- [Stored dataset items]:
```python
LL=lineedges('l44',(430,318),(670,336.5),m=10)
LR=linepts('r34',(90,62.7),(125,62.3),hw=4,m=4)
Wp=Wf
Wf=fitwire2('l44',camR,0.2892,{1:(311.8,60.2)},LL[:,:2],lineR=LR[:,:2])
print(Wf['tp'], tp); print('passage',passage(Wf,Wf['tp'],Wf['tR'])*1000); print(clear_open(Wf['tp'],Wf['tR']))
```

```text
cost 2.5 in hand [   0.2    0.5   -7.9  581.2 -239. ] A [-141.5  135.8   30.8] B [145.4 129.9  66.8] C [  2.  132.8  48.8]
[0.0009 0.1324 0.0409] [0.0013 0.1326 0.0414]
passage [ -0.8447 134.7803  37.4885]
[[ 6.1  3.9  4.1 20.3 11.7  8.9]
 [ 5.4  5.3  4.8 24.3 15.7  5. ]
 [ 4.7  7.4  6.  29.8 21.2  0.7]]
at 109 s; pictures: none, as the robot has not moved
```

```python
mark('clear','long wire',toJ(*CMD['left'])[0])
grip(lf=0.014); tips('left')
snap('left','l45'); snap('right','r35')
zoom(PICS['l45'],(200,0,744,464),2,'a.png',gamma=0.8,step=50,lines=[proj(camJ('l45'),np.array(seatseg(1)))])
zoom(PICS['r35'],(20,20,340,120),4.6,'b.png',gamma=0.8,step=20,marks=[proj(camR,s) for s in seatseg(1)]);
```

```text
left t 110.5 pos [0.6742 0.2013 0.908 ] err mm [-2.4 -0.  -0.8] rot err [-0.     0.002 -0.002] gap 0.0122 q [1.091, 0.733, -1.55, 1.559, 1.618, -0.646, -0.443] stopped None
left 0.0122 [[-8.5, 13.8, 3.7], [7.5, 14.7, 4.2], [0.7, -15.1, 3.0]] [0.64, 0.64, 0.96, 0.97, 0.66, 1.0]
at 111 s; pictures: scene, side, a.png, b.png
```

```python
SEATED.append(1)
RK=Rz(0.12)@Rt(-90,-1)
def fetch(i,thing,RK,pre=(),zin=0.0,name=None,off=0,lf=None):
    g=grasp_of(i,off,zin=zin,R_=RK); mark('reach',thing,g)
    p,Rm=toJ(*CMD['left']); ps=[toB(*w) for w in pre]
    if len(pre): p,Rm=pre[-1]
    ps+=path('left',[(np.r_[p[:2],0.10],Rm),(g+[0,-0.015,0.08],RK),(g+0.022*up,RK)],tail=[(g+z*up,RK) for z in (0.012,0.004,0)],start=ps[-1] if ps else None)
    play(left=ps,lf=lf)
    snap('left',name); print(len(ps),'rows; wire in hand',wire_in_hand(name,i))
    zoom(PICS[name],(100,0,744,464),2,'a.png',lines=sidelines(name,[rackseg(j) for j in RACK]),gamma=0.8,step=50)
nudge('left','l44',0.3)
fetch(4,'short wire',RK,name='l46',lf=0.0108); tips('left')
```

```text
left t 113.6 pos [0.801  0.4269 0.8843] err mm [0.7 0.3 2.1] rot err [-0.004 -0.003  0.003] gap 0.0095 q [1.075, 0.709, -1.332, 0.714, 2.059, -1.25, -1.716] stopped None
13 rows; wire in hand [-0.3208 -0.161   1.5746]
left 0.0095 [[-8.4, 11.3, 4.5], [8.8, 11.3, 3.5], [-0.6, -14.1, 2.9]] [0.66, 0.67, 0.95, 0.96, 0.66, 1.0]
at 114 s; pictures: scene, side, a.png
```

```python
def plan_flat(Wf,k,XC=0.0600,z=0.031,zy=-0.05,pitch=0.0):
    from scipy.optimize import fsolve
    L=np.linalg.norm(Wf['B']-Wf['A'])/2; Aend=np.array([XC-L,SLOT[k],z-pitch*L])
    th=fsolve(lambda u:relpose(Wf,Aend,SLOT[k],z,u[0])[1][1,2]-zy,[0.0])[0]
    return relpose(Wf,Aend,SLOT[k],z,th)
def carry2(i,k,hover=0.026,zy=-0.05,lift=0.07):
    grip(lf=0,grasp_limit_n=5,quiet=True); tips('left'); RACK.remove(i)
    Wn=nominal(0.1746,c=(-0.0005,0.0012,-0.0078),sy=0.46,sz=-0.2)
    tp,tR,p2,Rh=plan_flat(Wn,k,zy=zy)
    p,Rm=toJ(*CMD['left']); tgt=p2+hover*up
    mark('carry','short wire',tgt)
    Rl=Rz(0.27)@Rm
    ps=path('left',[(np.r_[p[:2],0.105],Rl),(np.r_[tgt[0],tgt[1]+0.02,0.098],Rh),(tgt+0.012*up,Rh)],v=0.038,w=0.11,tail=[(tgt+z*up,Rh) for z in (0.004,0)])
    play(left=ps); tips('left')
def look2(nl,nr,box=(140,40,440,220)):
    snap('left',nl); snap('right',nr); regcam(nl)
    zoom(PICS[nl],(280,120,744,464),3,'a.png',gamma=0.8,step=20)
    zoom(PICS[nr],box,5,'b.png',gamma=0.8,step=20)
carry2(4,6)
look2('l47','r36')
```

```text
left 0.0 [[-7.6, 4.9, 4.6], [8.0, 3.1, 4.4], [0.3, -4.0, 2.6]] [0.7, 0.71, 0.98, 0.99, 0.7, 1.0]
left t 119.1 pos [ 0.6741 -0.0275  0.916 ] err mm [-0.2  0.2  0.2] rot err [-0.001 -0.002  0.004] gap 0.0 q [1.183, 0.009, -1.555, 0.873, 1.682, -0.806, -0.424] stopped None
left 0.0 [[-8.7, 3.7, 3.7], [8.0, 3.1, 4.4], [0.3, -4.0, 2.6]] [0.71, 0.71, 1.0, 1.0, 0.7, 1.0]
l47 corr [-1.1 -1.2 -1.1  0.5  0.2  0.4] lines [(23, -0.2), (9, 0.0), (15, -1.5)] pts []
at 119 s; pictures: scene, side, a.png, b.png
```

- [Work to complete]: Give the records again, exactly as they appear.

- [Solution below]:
```python
LL=lineedges('l44',(430,318),(670,336.5),m=10)
LR=linepts('r34',(90,62.7),(125,62.3),hw=4,m=4)
Wp=Wf
Wf=fitwire2('l44',camR,0.2892,{1:(311.8,60.2)},LL[:,:2],lineR=LR[:,:2])
print(Wf['tp'], tp); print('passage',passage(Wf,Wf['tp'],Wf['tR'])*1000); print(clear_open(Wf['tp'],Wf['tR']))
```

```text
cost 2.5 in hand [   0.2    0.5   -7.9  581.2 -239. ] A [-141.5  135.8   30.8] B [145.4 129.9  66.8] C [  2.  132.8  48.8]
[0.0009 0.1324 0.0409] [0.0013 0.1326 0.0414]
passage [ -0.8447 134.7803  37.4885]
[[ 6.1  3.9  4.1 20.3 11.7  8.9]
 [ 5.4  5.3  4.8 24.3 15.7  5. ]
 [ 4.7  7.4  6.  29.8 21.2  0.7]]
at 109 s; pictures: none, as the robot has not moved
```

```python
mark('clear','long wire',toJ(*CMD['left'])[0])
grip(lf=0.014); tips('left')
snap('left','l45'); snap('right','r35')
zoom(PICS['l45'],(200,0,744,464),2,'a.png',gamma=0.8,step=50,lines=[proj(camJ('l45'),np.array(seatseg(1)))])
zoom(PICS['r35'],(20,20,340,120),4.6,'b.png',gamma=0.8,step=20,marks=[proj(camR,s) for s in seatseg(1)]);
```

```text
left t 110.5 pos [0.6742 0.2013 0.908 ] err mm [-2.4 -0.  -0.8] rot err [-0.     0.002 -0.002] gap 0.0122 q [1.091, 0.733, -1.55, 1.559, 1.618, -0.646, -0.443] stopped None
left 0.0122 [[-8.5, 13.8, 3.7], [7.5, 14.7, 4.2], [0.7, -15.1, 3.0]] [0.64, 0.64, 0.96, 0.97, 0.66, 1.0]
at 111 s; pictures: scene, side, a.png, b.png
```

```python
SEATED.append(1)
RK=Rz(0.12)@Rt(-90,-1)
def fetch(i,thing,RK,pre=(),zin=0.0,name=None,off=0,lf=None):
    g=grasp_of(i,off,zin=zin,R_=RK); mark('reach',thing,g)
    p,Rm=toJ(*CMD['left']); ps=[toB(*w) for w in pre]
    if len(pre): p,Rm=pre[-1]
    ps+=path('left',[(np.r_[p[:2],0.10],Rm),(g+[0,-0.015,0.08],RK),(g+0.022*up,RK)],tail=[(g+z*up,RK) for z in (0.012,0.004,0)],start=ps[-1] if ps else None)
    play(left=ps,lf=lf)
    snap('left',name); print(len(ps),'rows; wire in hand',wire_in_hand(name,i))
    zoom(PICS[name],(100,0,744,464),2,'a.png',lines=sidelines(name,[rackseg(j) for j in RACK]),gamma=0.8,step=50)
nudge('left','l44',0.3)
fetch(4,'short wire',RK,name='l46',lf=0.0108); tips('left')
```

```text
left t 113.6 pos [0.801  0.4269 0.8843] err mm [0.7 0.3 2.1] rot err [-0.004 -0.003  0.003] gap 0.0095 q [1.075, 0.709, -1.332, 0.714, 2.059, -1.25, -1.716] stopped None
13 rows; wire in hand [-0.3208 -0.161   1.5746]
left 0.0095 [[-8.4, 11.3, 4.5], [8.8, 11.3, 3.5], [-0.6, -14.1, 2.9]] [0.66, 0.67, 0.95, 0.96, 0.66, 1.0]
at 114 s; pictures: scene, side, a.png
```

```python
def plan_flat(Wf,k,XC=0.0600,z=0.031,zy=-0.05,pitch=0.0):
    from scipy.optimize import fsolve
    L=np.linalg.norm(Wf['B']-Wf['A'])/2; Aend=np.array([XC-L,SLOT[k],z-pitch*L])
    th=fsolve(lambda u:relpose(Wf,Aend,SLOT[k],z,u[0])[1][1,2]-zy,[0.0])[0]
    return relpose(Wf,Aend,SLOT[k],z,th)
def carry2(i,k,hover=0.026,zy=-0.05,lift=0.07):
    grip(lf=0,grasp_limit_n=5,quiet=True); tips('left'); RACK.remove(i)
    Wn=nominal(0.1746,c=(-0.0005,0.0012,-0.0078),sy=0.46,sz=-0.2)
    tp,tR,p2,Rh=plan_flat(Wn,k,zy=zy)
    p,Rm=toJ(*CMD['left']); tgt=p2+hover*up
    mark('carry','short wire',tgt)
    Rl=Rz(0.27)@Rm
    ps=path('left',[(np.r_[p[:2],0.105],Rl),(np.r_[tgt[0],tgt[1]+0.02,0.098],Rh),(tgt+0.012*up,Rh)],v=0.038,w=0.11,tail=[(tgt+z*up,Rh) for z in (0.004,0)])
    play(left=ps); tips('left')
def look2(nl,nr,box=(140,40,440,220)):
    snap('left',nl); snap('right',nr); regcam(nl)
    zoom(PICS[nl],(280,120,744,464),3,'a.png',gamma=0.8,step=20)
    zoom(PICS[nr],box,5,'b.png',gamma=0.8,step=20)
carry2(4,6)
look2('l47','r36')
```

```text
left 0.0 [[-7.6, 4.9, 4.6], [8.0, 3.1, 4.4], [0.3, -4.0, 2.6]] [0.7, 0.71, 0.98, 0.99, 0.7, 1.0]
left t 119.1 pos [ 0.6741 -0.0275  0.916 ] err mm [-0.2  0.2  0.2] rot err [-0.001 -0.002  0.004] gap 0.0 q [1.183, 0.009, -1.555, 0.873, 1.682, -0.806, -0.424] stopped None
left 0.0 [[-8.7, 3.7, 3.7], [8.0, 3.1, 4.4], [0.3, -4.0, 2.6]] [0.71, 0.71, 1.0, 1.0, 0.7, 1.0]
l47 corr [-1.1 -1.2 -1.1  0.5  0.2  0.4] lines [(23, -0.2), (9, 0.0), (15, -1.5)] pts []
at 119 s; pictures: scene, side, a.png, b.png
```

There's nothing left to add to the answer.